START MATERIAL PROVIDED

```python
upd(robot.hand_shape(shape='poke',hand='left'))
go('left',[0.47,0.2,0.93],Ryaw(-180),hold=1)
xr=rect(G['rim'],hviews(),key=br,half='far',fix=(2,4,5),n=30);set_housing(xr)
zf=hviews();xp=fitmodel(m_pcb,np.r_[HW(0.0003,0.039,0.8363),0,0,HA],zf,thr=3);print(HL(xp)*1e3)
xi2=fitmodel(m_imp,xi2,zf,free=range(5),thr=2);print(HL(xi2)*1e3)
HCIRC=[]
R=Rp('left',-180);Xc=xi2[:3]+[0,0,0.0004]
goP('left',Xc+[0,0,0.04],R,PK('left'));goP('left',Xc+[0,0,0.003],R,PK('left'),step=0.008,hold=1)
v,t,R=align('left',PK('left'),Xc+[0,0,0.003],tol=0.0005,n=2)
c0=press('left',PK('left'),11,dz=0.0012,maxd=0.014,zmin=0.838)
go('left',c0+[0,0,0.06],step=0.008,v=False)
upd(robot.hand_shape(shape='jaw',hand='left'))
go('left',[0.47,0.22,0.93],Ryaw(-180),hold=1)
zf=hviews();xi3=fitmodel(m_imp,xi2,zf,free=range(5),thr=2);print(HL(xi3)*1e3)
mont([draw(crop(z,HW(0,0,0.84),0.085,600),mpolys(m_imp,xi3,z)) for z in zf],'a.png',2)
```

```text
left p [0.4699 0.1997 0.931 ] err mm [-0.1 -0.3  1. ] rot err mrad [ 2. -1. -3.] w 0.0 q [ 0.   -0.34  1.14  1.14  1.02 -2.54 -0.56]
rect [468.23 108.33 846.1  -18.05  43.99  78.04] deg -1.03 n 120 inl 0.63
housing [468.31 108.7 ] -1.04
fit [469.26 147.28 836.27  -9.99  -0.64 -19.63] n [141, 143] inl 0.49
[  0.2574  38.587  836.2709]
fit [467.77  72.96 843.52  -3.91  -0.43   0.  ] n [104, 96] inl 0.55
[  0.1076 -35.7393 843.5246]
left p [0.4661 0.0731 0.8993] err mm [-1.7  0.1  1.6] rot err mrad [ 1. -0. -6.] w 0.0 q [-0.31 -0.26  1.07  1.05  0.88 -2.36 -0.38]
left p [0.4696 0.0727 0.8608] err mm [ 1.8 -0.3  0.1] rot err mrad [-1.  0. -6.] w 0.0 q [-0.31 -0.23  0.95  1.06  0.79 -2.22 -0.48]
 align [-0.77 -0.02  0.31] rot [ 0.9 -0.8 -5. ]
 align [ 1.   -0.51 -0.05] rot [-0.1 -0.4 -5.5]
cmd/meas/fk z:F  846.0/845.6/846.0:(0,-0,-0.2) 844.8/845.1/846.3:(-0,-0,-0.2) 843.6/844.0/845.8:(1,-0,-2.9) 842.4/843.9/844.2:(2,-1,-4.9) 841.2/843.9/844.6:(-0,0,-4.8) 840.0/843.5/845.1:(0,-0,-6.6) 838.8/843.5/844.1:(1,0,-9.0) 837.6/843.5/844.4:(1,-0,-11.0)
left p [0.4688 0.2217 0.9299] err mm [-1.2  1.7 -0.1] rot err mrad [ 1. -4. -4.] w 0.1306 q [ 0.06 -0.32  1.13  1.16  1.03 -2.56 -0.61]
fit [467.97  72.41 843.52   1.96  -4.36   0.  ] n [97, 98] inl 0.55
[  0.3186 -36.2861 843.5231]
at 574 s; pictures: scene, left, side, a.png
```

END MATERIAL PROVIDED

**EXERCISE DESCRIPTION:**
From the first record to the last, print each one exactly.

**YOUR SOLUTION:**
```python
upd(robot.hand_shape(shape='poke',hand='left'))
go('left',[0.47,0.2,0.93],Ryaw(-180),hold=1)
xr=rect(G['rim'],hviews(),key=br,half='far',fix=(2,4,5),n=30);set_housing(xr)
zf=hviews();xp=fitmodel(m_pcb,np.r_[HW(0.0003,0.039,0.8363),0,0,HA],zf,thr=3);print(HL(xp)*1e3)
xi2=fitmodel(m_imp,xi2,zf,free=range(5),thr=2);print(HL(xi2)*1e3)
HCIRC=[]
R=Rp('left',-180);Xc=xi2[:3]+[0,0,0.0004]
goP('left',Xc+[0,0,0.04],R,PK('left'));goP('left',Xc+[0,0,0.003],R,PK('left'),step=0.008,hold=1)
v,t,R=align('left',PK('left'),Xc+[0,0,0.003],tol=0.0005,n=2)
c0=press('left',PK('left'),11,dz=0.0012,maxd=0.014,zmin=0.838)
go('left',c0+[0,0,0.06],step=0.008,v=False)
upd(robot.hand_shape(shape='jaw',hand='left'))
go('left',[0.47,0.22,0.93],Ryaw(-180),hold=1)
zf=hviews();xi3=fitmodel(m_imp,xi2,zf,free=range(5),thr=2);print(HL(xi3)*1e3)
mont([draw(crop(z,HW(0,0,0.84),0.085,600),mpolys(m_imp,xi3,z)) for z in zf],'a.png',2)
```

```text
left p [0.4699 0.1997 0.931 ] err mm [-0.1 -0.3  1. ] rot err mrad [ 2. -1. -3.] w 0.0 q [ 0.   -0.34  1.14  1.14  1.02 -2.54 -0.56]
rect [468.23 108.33 846.1  -18.05  43.99  78.04] deg -1.03 n 120 inl 0.63
housing [468.31 108.7 ] -1.04
fit [469.26 147.28 836.27  -9.99  -0.64 -19.63] n [141, 143] inl 0.49
[  0.2574  38.587  836.2709]
fit [467.77  72.96 843.52  -3.91  -0.43   0.  ] n [104, 96] inl 0.55
[  0.1076 -35.7393 843.5246]
left p [0.4661 0.0731 0.8993] err mm [-1.7  0.1  1.6] rot err mrad [ 1. -0. -6.] w 0.0 q [-0.31 -0.26  1.07  1.05  0.88 -2.36 -0.38]
left p [0.4696 0.0727 0.8608] err mm [ 1.8 -0.3  0.1] rot err mrad [-1.  0. -6.] w 0.0 q [-0.31 -0.23  0.95  1.06  0.79 -2.22 -0.48]
 align [-0.77 -0.02  0.31] rot [ 0.9 -0.8 -5. ]
 align [ 1.   -0.51 -0.05] rot [-0.1 -0.4 -5.5]
cmd/meas/fk z:F  846.0/845.6/846.0:(0,-0,-0.2) 844.8/845.1/846.3:(-0,-0,-0.2) 843.6/844.0/845.8:(1,-0,-2.9) 842.4/843.9/844.2:(2,-1,-4.9) 841.2/843.9/844.6:(-0,0,-4.8) 840.0/843.5/845.1:(0,-0,-6.6) 838.8/843.5/844.1:(1,0,-9.0) 837.6/843.5/844.4:(1,-0,-11.0)
left p [0.4688 0.2217 0.9299] err mm [-1.2  1.7 -0.1] rot err mrad [ 1. -4. -4.] w 0.1306 q [ 0.06 -0.32  1.13  1.16  1.03 -2.56 -0.61]
fit [467.97  72.41 843.52   1.96  -4.36   0.  ] n [97, 98] inl 0.55
[  0.3186 -36.2861 843.5231]
at 574 s; pictures: scene, left, side, a.png
```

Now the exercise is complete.